Rebels Were 'Eager' To See U.S. Strikes On Syria
Steve Inskeep talks to General Salim Idriss, commander of the Free Syrian Army. They discuss Syrian opposition reaction to President Obama's address to the nation this week, the Russian diplomatic initiative and what assistance the general is hoping to receive from the United States.
STEVE INSKEEP, HOST:
It's MORNING EDITION from NPR News. I'm Steve Inskeep.
RENEE MONTAGNE, HOST:
And I'm Renee Montagne.
President Obama's decision to hold off on striking Syria dismayed Syria's rebels. This morning we reached General Salim Idriss, commander of the Free Syrian Army.
INSKEEP: He says that by negotiating over Syria's chemical attacks, the United States is missing the point.
GENERAL SALIM IDRISS: When we only talk about chemical weapons and putting these weapons under international control, then our citizens in Syria, they will think the international community, they don't have any kind of interest about the bloodshed, the destruction, about the eight million people who are refugees now.
INSKEEP: General Idriss spoke with us via Skype from Syria.
While some rebel groups are considered extremists, the Free Syrian Army is aligned with the United States. And though U.S. air strikes were not explicitly designed to aid them, the Free Syrian Army was eager to see them.
Were you poised to act in some way on the battlefield in coordination with U.S. strikes had they happened?
IDRISS: Yes.
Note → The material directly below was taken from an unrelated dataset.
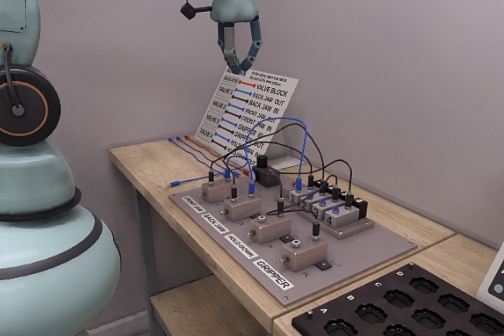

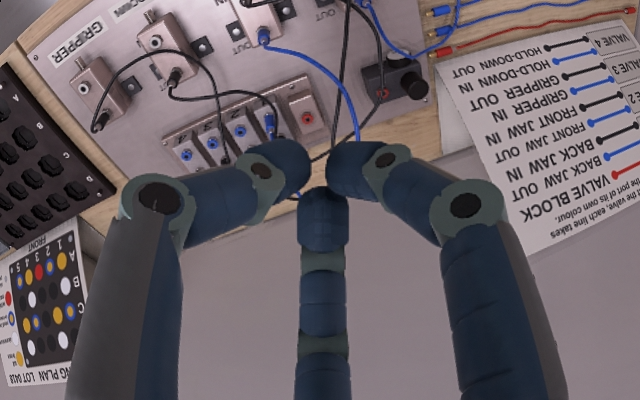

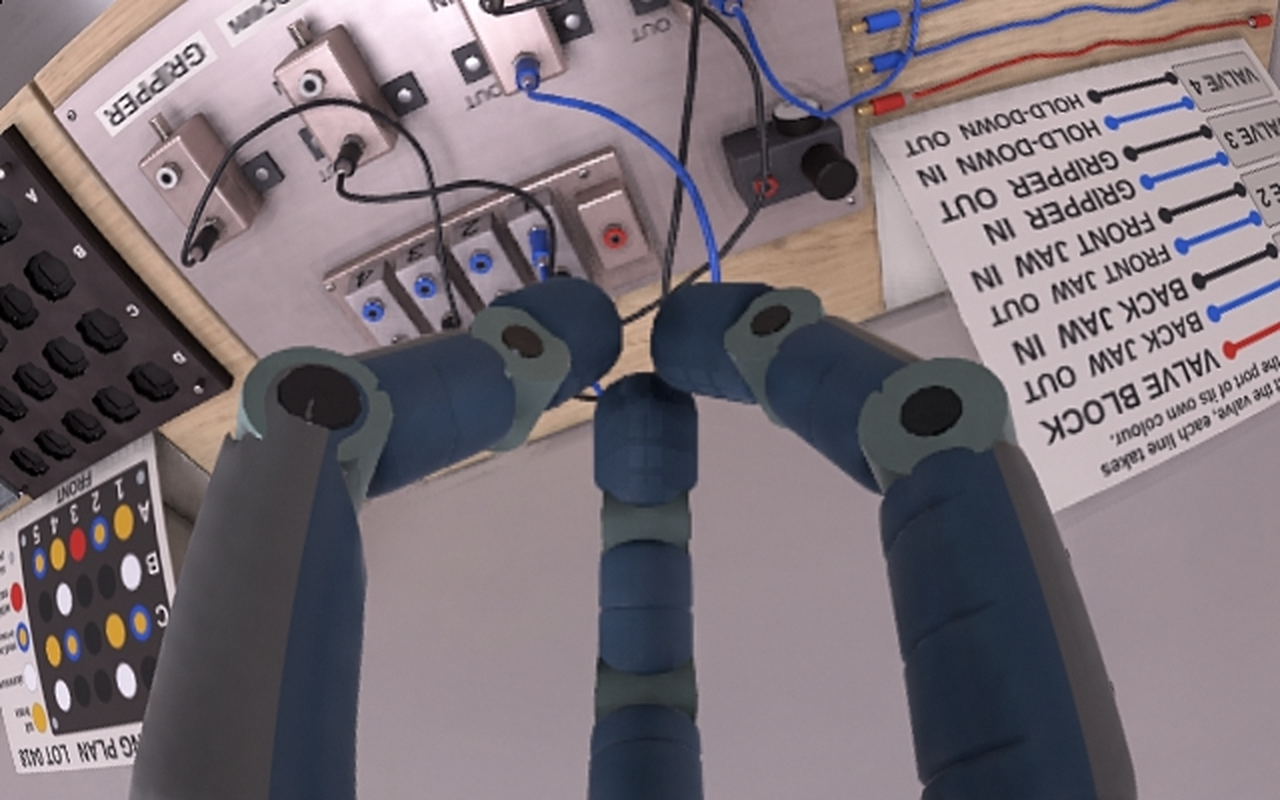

When Mr. - President Obama talked about the strikes, we did a meeting with the commander of the fronts. We told them to be ready to have control or to control the locations that will be targeted. We are ready, our forces are ready, our fighters are ready, and we were and still waiting for these strikes. And we hope that these strikes will be done in a short time because really the Russia initiative is just a lie and the Russian administration, especially the President Putin and Sergey Lavrov, are playing games.
They know that the regime in Damascus is a criminal regime. He is killing his own people. He's using his Scud missiles, chemical materials, the air force to destroy everything.
INSKEEP: What has happened to morale among your troops now that they know the strikes are not coming, at least not soon?
IDRISS: Yes, now it is very difficult. On the ground it is very difficult. And yesterday I had a meeting with my commanders of the five fronts and we discussed the situation after the Russian initiative. Our people are very frustrated and they think that our friends will leave us alone. And they told me yesterday we can't understand why the Russians and the Iranians are supporting the regime so clearly, and our friends are delaying and hesitating. We don't know.
I told them, let us wait. We respect the decision of the president and we know how decisions are taken in the democratic countries. Let us wait and we hope that our friends, at the end of the day, will be with us and will help us.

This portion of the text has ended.